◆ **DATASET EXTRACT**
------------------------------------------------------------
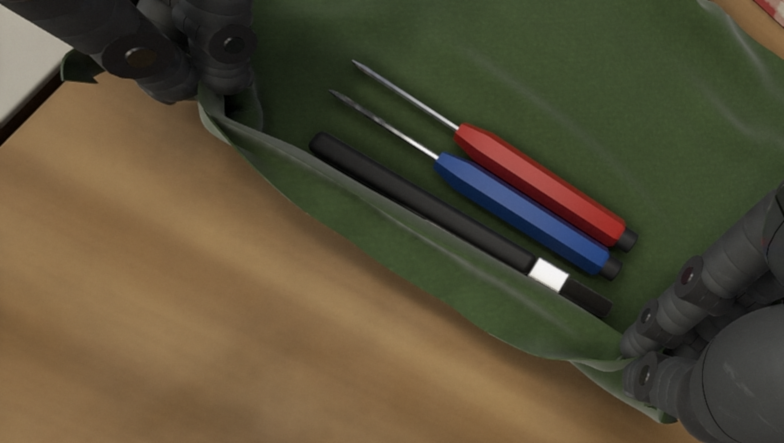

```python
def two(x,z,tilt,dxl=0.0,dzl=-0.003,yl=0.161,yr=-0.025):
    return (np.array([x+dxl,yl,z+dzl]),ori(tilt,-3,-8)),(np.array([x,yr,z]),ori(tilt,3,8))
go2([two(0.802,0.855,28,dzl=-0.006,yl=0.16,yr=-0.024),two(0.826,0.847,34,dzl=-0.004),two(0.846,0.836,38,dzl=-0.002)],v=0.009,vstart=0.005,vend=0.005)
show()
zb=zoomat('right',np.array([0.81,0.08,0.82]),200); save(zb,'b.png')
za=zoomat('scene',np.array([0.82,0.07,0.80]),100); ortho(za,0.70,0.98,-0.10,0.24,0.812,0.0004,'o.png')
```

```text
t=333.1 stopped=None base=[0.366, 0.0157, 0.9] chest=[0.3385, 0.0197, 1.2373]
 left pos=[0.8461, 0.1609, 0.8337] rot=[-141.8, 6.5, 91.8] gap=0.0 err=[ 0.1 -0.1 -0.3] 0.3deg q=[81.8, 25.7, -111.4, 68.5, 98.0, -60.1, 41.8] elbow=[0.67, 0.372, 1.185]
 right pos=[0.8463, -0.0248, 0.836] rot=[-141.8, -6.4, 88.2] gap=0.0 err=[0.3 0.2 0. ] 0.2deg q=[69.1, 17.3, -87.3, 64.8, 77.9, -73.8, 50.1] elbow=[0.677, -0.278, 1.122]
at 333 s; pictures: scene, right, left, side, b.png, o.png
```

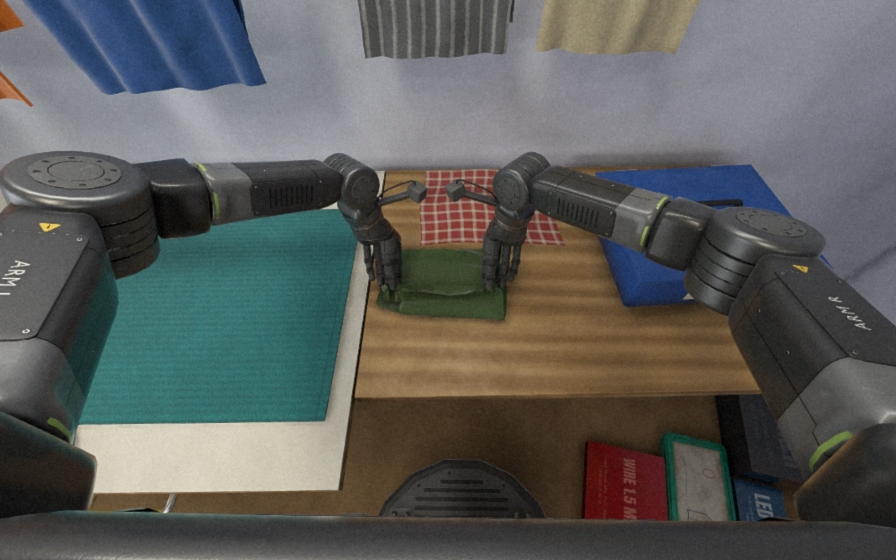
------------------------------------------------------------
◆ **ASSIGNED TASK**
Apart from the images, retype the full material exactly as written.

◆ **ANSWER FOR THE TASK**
```python
def two(x,z,tilt,dxl=0.0,dzl=-0.003,yl=0.161,yr=-0.025):
    return (np.array([x+dxl,yl,z+dzl]),ori(tilt,-3,-8)),(np.array([x,yr,z]),ori(tilt,3,8))
go2([two(0.802,0.855,28,dzl=-0.006,yl=0.16,yr=-0.024),two(0.826,0.847,34,dzl=-0.004),two(0.846,0.836,38,dzl=-0.002)],v=0.009,vstart=0.005,vend=0.005)
show()
zb=zoomat('right',np.array([0.81,0.08,0.82]),200); save(zb,'b.png')
za=zoomat('scene',np.array([0.82,0.07,0.80]),100); ortho(za,0.70,0.98,-0.10,0.24,0.812,0.0004,'o.png')
```

```text
t=333.1 stopped=None base=[0.366, 0.0157, 0.9] chest=[0.3385, 0.0197, 1.2373]
 left pos=[0.8461, 0.1609, 0.8337] rot=[-141.8, 6.5, 91.8] gap=0.0 err=[ 0.1 -0.1 -0.3] 0.3deg q=[81.8, 25.7, -111.4, 68.5, 98.0, -60.1, 41.8] elbow=[0.67, 0.372, 1.185]
 right pos=[0.8463, -0.0248, 0.836] rot=[-141.8, -6.4, 88.2] gap=0.0 err=[0.3 0.2 0. ] 0.2deg q=[69.1, 17.3, -87.3, 64.8, 77.9, -73.8, 50.1] elbow=[0.677, -0.278, 1.122]
at 333 s; pictures: scene, right, left, side, b.png, o.png
```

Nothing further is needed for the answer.